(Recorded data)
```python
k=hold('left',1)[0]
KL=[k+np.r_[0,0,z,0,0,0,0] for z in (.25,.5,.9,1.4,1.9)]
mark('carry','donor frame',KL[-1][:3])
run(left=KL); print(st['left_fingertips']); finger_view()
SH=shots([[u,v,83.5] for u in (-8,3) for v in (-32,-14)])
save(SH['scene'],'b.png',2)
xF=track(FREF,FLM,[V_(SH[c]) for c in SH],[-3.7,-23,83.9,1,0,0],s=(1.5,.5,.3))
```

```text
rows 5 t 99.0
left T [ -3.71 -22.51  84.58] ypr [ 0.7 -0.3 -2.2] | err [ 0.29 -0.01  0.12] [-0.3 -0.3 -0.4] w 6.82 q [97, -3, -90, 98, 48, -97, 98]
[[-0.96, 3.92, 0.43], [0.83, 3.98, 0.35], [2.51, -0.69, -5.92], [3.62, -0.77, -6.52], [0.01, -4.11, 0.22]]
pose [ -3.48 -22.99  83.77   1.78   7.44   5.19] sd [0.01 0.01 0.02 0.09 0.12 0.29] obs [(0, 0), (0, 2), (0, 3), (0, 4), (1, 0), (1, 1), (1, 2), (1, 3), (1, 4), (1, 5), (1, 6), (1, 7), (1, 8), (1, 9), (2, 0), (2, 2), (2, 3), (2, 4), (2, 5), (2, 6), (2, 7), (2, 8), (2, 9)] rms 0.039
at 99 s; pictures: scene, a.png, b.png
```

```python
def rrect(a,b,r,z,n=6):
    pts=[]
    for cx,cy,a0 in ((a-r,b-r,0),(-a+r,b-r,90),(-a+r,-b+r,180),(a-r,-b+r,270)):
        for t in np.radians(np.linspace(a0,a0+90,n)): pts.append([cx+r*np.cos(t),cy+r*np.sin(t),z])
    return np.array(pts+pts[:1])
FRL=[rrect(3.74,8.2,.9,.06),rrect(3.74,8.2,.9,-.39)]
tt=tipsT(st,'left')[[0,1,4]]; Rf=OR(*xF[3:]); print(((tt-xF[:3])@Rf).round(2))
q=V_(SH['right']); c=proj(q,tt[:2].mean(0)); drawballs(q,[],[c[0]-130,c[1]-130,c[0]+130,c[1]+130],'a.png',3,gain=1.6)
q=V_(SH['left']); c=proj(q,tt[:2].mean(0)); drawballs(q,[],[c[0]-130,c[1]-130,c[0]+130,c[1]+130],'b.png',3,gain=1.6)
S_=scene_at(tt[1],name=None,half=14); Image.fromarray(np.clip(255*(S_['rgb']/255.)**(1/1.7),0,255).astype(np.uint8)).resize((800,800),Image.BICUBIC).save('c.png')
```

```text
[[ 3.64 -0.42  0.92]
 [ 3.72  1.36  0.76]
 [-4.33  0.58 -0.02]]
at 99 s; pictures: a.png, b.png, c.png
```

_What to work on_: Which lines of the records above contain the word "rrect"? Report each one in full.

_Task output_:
def rrect(a,b,r,z,n=6):
FRL=[rrect(3.74,8.2,.9,.06),rrect(3.74,8.2,.9,-.39)]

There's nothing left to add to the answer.